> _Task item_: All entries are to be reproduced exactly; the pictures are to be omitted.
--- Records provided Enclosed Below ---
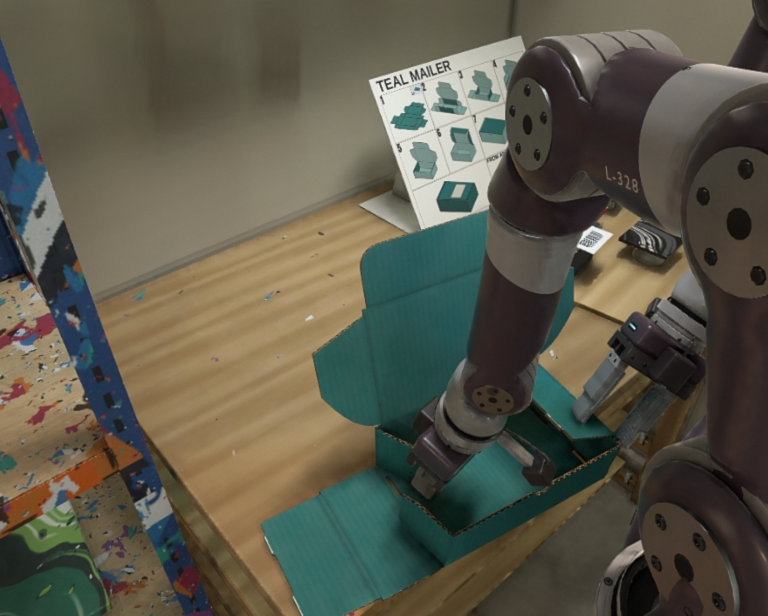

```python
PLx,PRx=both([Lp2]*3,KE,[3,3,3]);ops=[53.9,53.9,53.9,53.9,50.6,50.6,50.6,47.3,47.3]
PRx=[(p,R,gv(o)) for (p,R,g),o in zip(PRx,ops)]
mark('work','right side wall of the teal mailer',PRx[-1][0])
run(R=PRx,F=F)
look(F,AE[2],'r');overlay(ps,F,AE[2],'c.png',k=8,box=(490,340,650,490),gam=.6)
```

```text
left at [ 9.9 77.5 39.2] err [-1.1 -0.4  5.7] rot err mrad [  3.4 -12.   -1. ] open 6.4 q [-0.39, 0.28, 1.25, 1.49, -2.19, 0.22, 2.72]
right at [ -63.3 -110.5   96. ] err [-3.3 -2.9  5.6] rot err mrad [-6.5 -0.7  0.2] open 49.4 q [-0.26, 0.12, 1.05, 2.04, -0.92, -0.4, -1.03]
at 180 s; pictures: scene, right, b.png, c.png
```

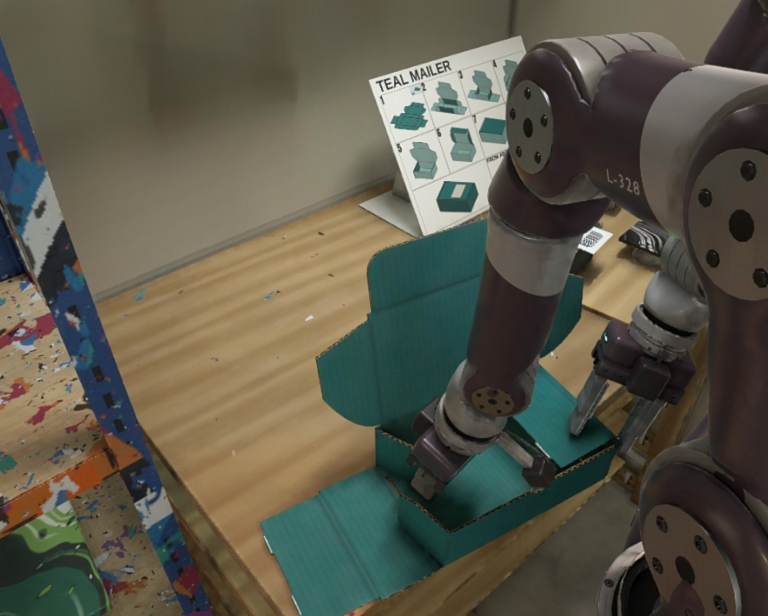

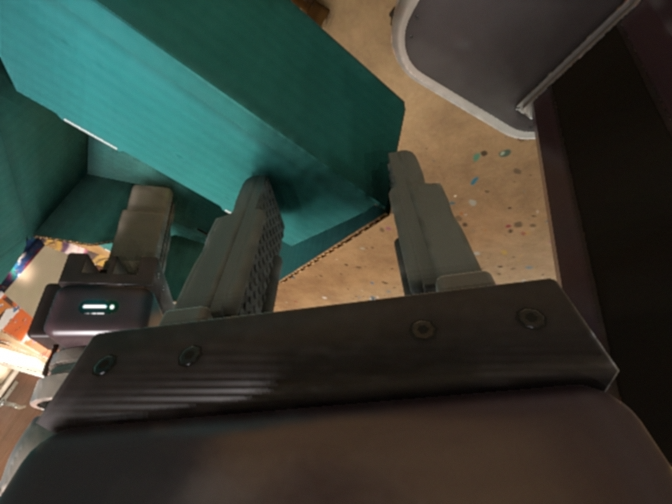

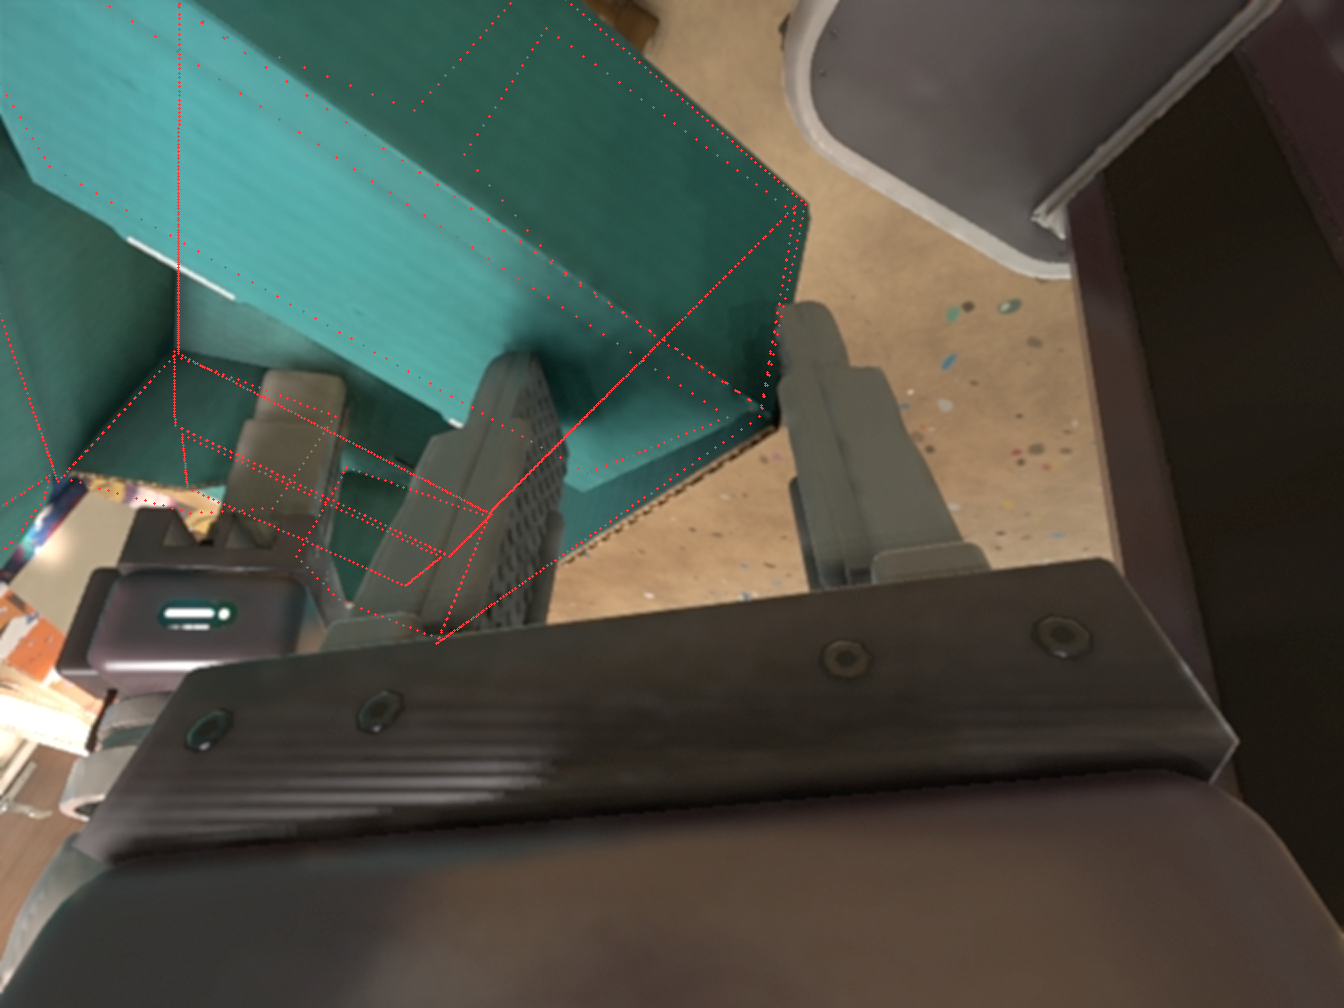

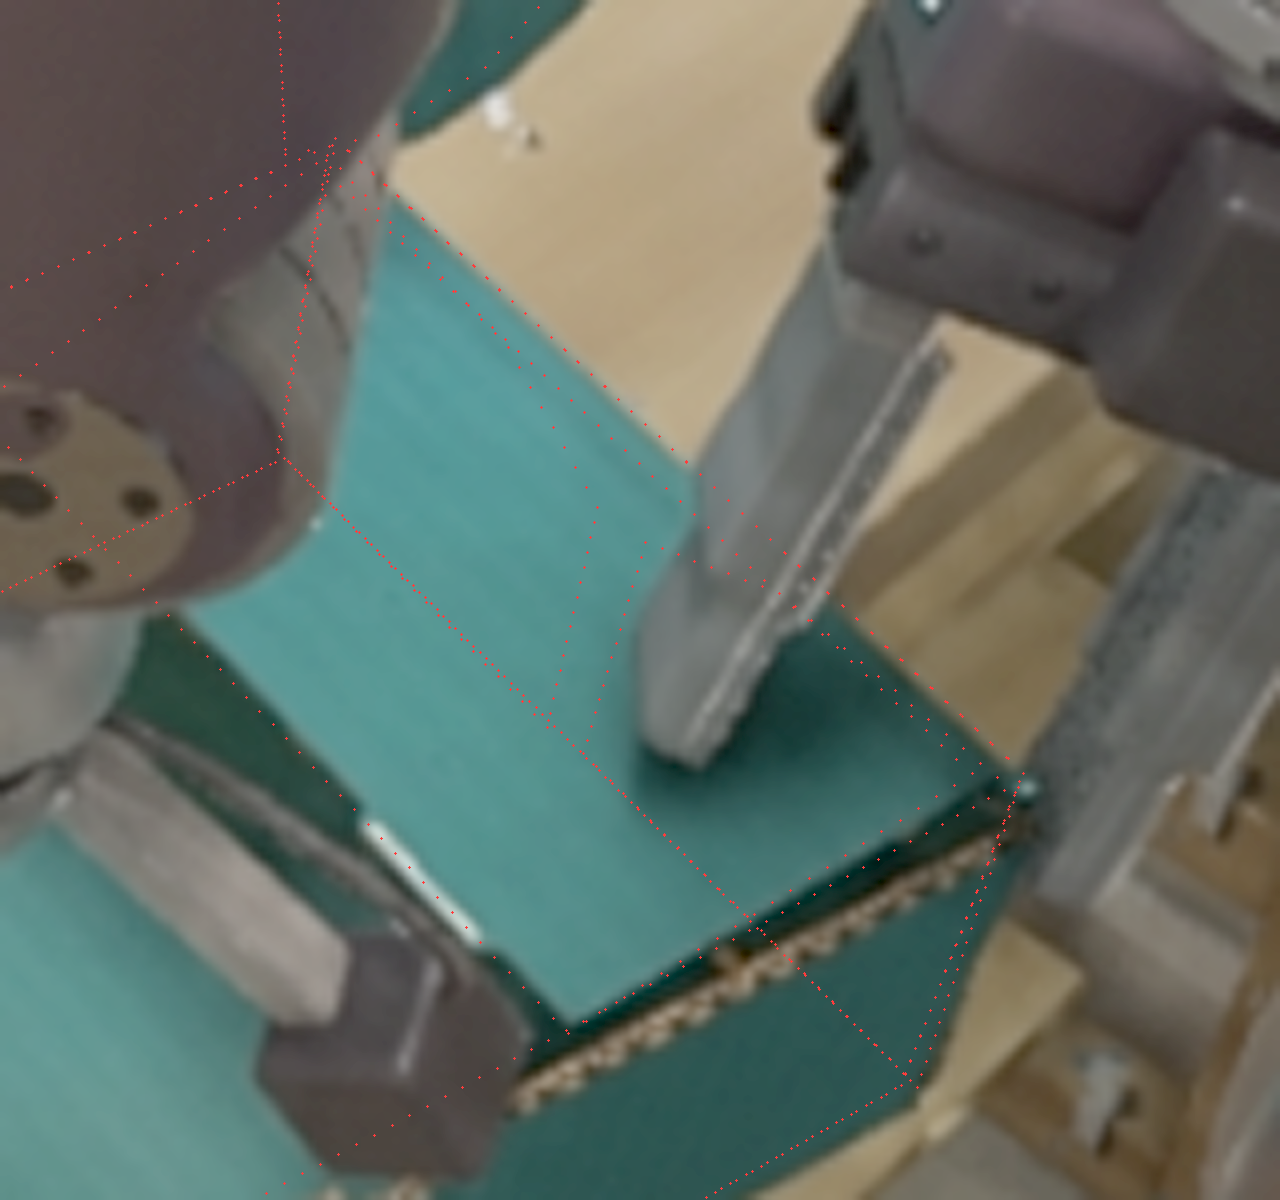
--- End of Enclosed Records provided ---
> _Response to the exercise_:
```python
PLx,PRx=both([Lp2]*3,KE,[3,3,3]);ops=[53.9,53.9,53.9,53.9,50.6,50.6,50.6,47.3,47.3]
PRx=[(p,R,gv(o)) for (p,R,g),o in zip(PRx,ops)]
mark('work','right side wall of the teal mailer',PRx[-1][0])
run(R=PRx,F=F)
look(F,AE[2],'r');overlay(ps,F,AE[2],'c.png',k=8,box=(490,340,650,490),gam=.6)
```

```text
left at [ 9.9 77.5 39.2] err [-1.1 -0.4  5.7] rot err mrad [  3.4 -12.   -1. ] open 6.4 q [-0.39, 0.28, 1.25, 1.49, -2.19, 0.22, 2.72]
right at [ -63.3 -110.5   96. ] err [-3.3 -2.9  5.6] rot err mrad [-6.5 -0.7  0.2] open 49.4 q [-0.26, 0.12, 1.05, 2.04, -0.92, -0.4, -1.03]
at 180 s; pictures: scene, right, b.png, c.png
```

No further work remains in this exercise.